Y llegamos al tercer aspecto de la comunión con las cosas santas, la comunión de la caridad, la unidad entre nosotros que produce la caridad, el amor. Los paganos, observando a los primeros cristianos, decían: “¡cómo se aman, cómo se quieren!; no se odian, no hablan mal unos de otros”. Esa es la caridad, el amor de Dios, que el Espíritu Santo nos pone en el corazón. Los carismas son importantes en la vida de la comunidad cristiana, pero son siempre medios para crecer en la caridad, en el amor, que san Pablo sitúa sobre los carismas (cf. 1Co 13,1-13). Sin amor, en efecto, incluso los dones más extraordinarios son vanos. Un hombre que cura a la gente, que tiene esa cualidad, aquella otra virtud... ¿tiene amor y caridad en su corazón? Si lo tiene, bien; pero si no lo tiene, no es útil a la Iglesia; sin amor, esos dones y carismas no sirven a la Iglesia, porque donde no hay amor hay un vacío llenado por el egoísmo. Y me pregunto: ¿podemos vivir en comunión y en paz, si somos egoístas? No se puede; por eso es necesario el amor que nos une. El más pequeño de nuestros gestos de amor tiene efectos buenos para todos; por lo tanto, vivir la unidad en la Iglesia y la comunión de la caridad no significa buscar el interés propio, sino compartir los sufrimientos y las alegrías de los hermanos (cf. 1Co 12,26), dispuestos a llevar las cargas de los más débiles y pobres. Esta solidaridad fraterna no es una figura retórica, un modo de hablar, sino que es parte integrante de la comunión entre los cristianos. Si la vivimos, somos en el mundo signo, “sacramento” del amor de Dios; lo somos los unos para los otros, lo somos para todos. No se trata solo de ese pequeño amor que nos podemos ofrecer mutuamente, sino de algo más profundo: es una comunión que nos hace capaces de entrar en la alegría y en el dolor de los demás para hacerlos sinceramente nuestros.

A menudo somos demasiado áridos, indiferentes, distantes; en lugar de transmitir fraternidad, transmitimos malhumor, frialdad y egoísmo. Y con malhumor, frialdad y egoísmo no se puede hacer crecer la Iglesia; la Iglesia solo crece con el amor que viene del Espíritu Santo. El Señor nos invita a abrirnos a la comunión con Él, en los sacramentos, en los carismas y en la caridad, para vivir de manera digna nuestra vocación cristiana.

Y ahora me permito pediros un acto de caridad... podéis estar tranquilos, que no se hará una colecta. Antes de venir a la plaza fui a ver a una niña de un año y medio con una enfermedad gravísima; su padre y su madre rezan y piden al Señor la salud para esta hermosa niña, que se llama Noemí.

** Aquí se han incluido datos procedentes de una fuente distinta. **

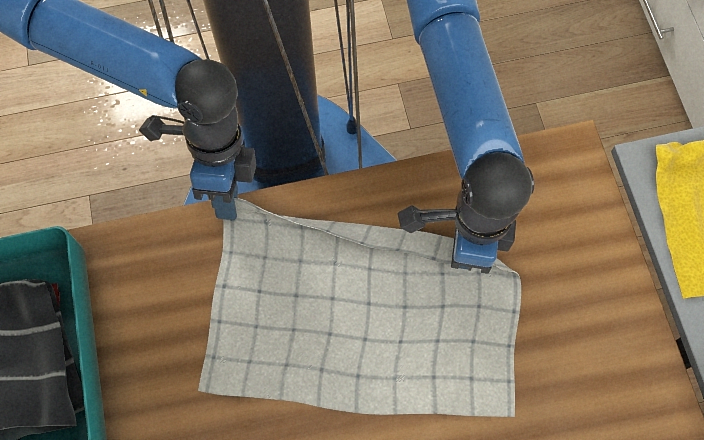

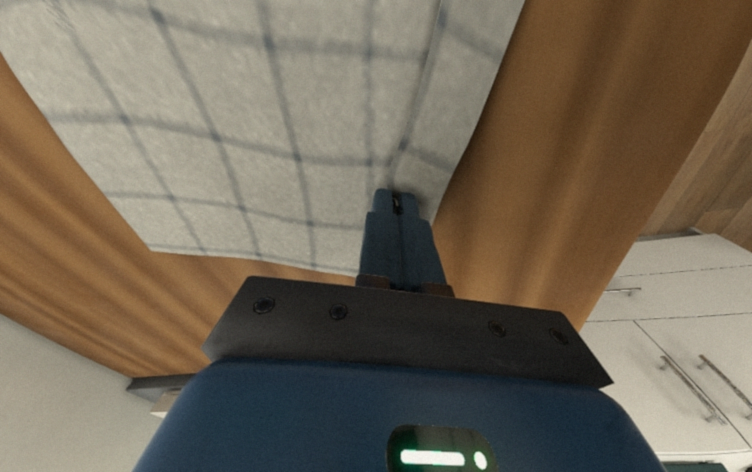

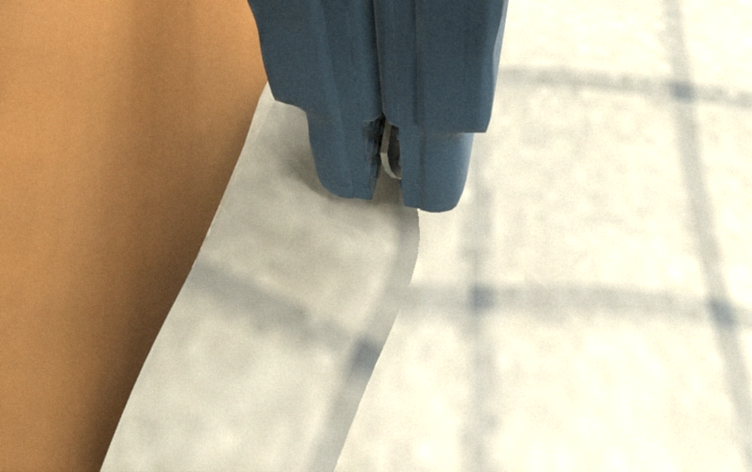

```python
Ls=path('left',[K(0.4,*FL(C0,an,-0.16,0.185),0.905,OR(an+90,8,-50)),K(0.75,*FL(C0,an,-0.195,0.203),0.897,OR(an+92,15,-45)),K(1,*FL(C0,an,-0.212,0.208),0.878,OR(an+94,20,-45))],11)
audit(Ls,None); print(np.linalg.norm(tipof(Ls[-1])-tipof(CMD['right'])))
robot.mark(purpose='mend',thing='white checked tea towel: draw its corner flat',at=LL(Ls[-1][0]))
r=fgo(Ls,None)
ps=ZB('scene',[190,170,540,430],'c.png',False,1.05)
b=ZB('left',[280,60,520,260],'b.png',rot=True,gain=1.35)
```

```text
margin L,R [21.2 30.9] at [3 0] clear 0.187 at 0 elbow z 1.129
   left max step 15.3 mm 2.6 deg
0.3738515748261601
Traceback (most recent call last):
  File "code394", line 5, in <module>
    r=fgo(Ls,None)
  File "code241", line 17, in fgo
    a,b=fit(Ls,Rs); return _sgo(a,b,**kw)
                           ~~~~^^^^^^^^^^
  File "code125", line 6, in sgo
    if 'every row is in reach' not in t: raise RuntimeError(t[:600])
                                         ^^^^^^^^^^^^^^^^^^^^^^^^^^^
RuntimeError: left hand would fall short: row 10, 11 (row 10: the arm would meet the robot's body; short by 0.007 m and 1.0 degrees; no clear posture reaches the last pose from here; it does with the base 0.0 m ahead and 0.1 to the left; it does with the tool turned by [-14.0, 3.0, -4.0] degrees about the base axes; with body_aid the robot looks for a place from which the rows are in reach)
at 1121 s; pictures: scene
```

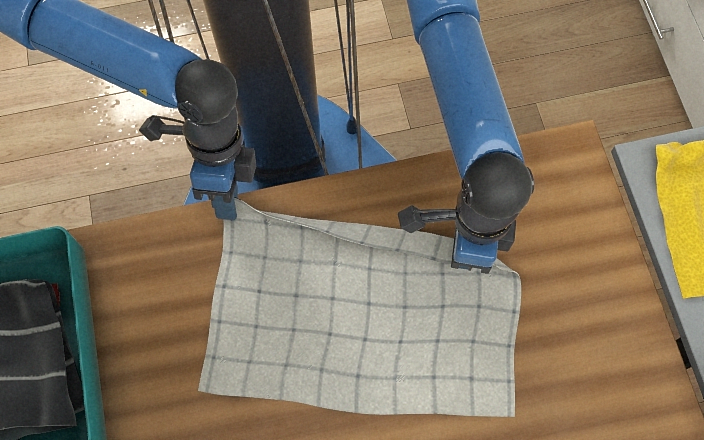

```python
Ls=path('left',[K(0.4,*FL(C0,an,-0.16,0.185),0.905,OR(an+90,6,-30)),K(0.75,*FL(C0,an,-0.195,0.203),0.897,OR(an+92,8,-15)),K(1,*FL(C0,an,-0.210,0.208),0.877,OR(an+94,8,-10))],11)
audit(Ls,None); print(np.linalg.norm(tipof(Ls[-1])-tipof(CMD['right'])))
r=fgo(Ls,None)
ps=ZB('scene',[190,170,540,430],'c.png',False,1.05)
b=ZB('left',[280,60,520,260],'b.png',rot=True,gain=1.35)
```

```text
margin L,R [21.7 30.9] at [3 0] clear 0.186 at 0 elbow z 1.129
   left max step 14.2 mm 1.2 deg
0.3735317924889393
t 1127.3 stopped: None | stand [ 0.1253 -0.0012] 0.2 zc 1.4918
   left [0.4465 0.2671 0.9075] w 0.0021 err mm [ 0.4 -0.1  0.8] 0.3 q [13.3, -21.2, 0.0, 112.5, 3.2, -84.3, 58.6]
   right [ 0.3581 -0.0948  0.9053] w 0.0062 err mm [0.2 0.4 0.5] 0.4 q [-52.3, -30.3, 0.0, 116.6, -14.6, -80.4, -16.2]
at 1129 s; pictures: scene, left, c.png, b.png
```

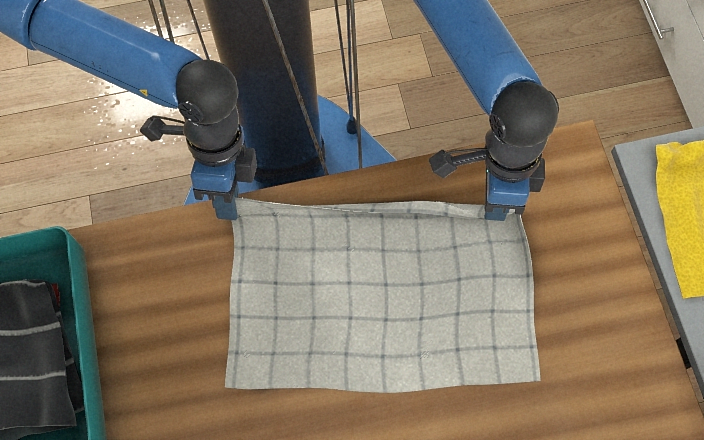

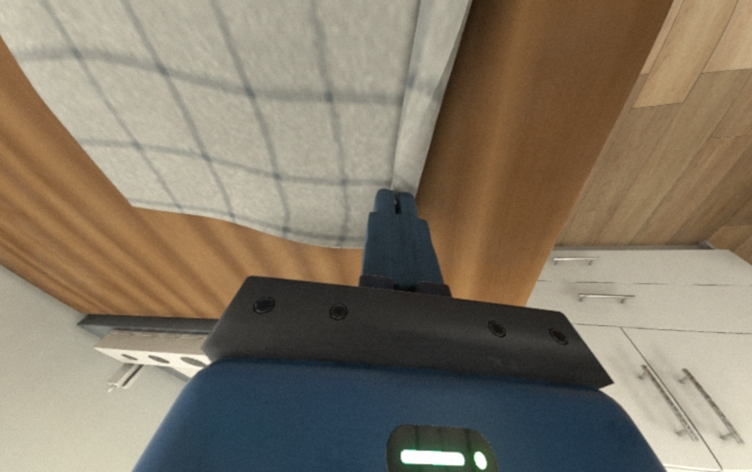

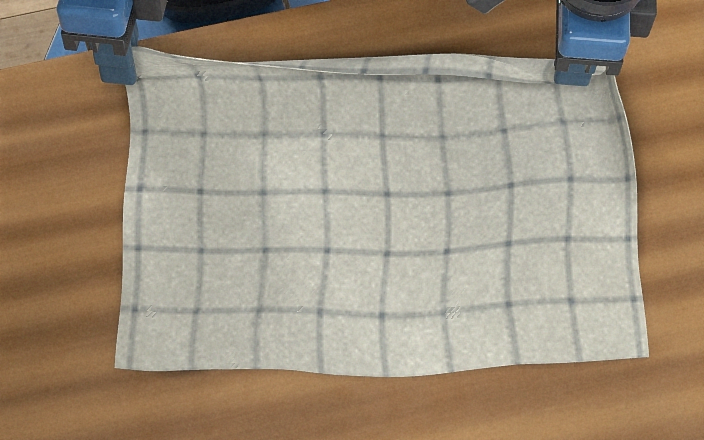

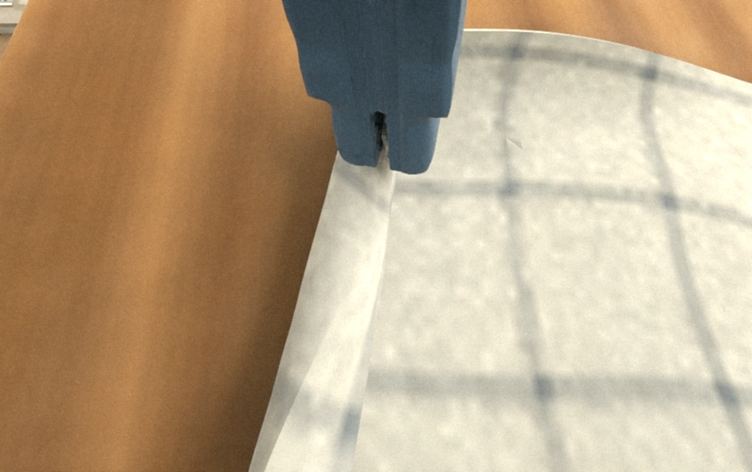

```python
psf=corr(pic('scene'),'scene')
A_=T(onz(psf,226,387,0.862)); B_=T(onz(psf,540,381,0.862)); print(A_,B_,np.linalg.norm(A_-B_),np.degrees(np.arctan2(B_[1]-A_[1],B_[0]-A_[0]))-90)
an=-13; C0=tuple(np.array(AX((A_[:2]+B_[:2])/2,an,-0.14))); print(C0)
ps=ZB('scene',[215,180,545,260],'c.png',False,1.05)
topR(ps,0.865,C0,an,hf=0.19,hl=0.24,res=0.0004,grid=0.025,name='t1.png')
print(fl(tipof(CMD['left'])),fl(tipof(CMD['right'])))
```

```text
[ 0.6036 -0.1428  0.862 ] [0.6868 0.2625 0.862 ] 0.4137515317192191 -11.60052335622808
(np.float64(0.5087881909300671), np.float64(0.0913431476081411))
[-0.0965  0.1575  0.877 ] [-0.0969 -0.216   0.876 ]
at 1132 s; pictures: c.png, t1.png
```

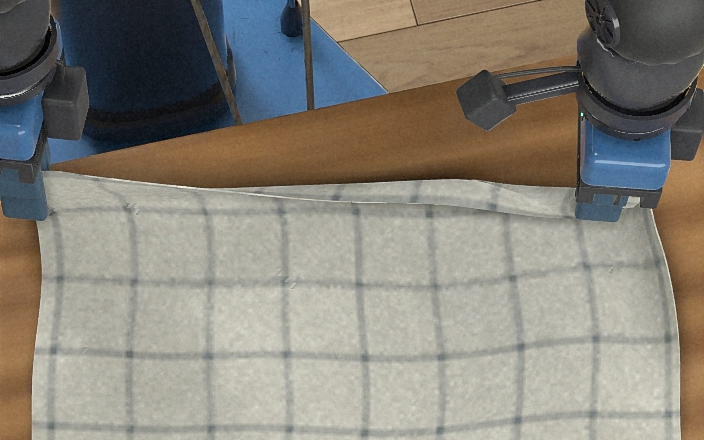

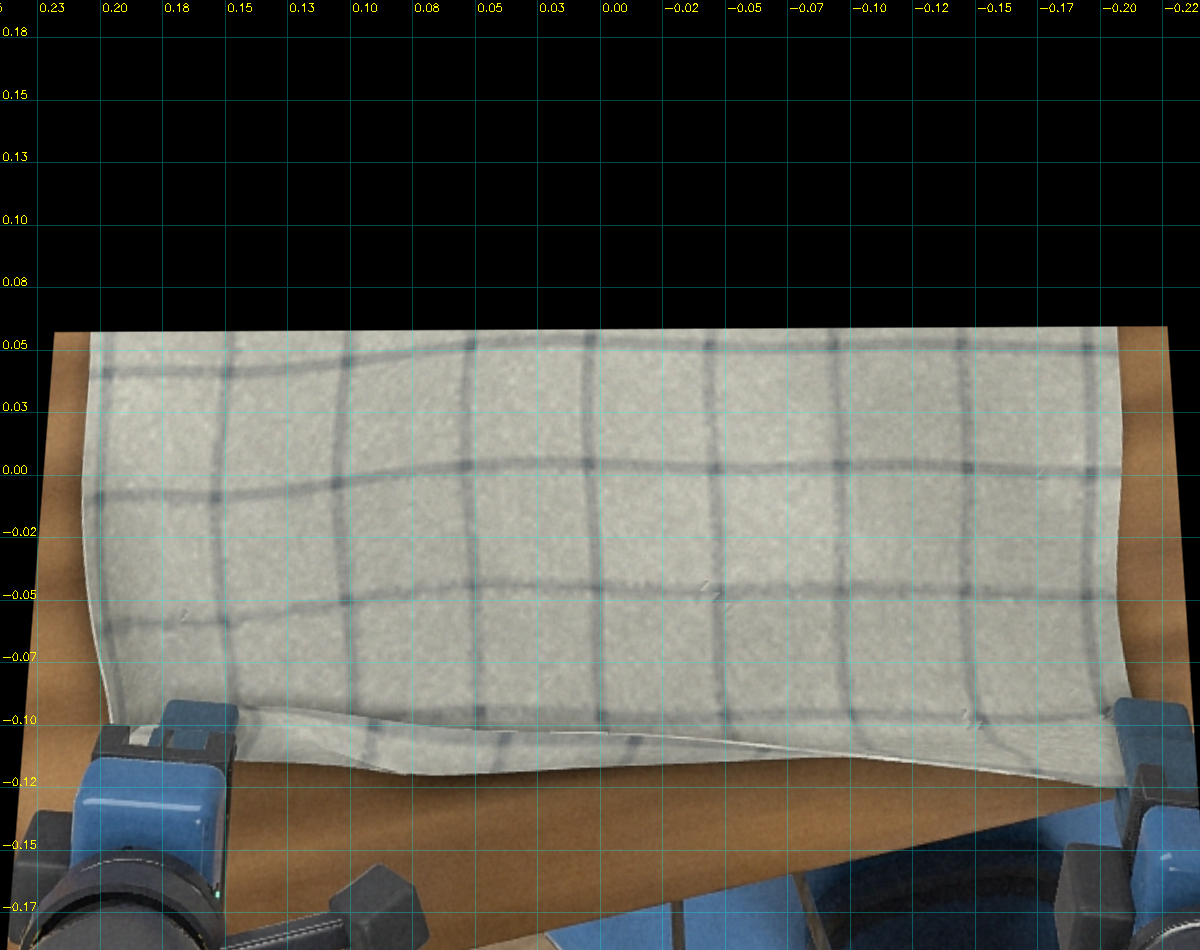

Sonreía, pobrecita. No la conocemos, pero es una niña bautizada, es una de nosotros, es una cristiana. Hagamos un acto de amor por ella y pidamos en silencio que el Señor la ayude en este momento y le conceda la salud; luego rezaremos el Avemaría... Y ahora, todos juntos, recemos a la Virgen por la salud de Noemí. Dios te salve, María... Gracias por este acto de caridad.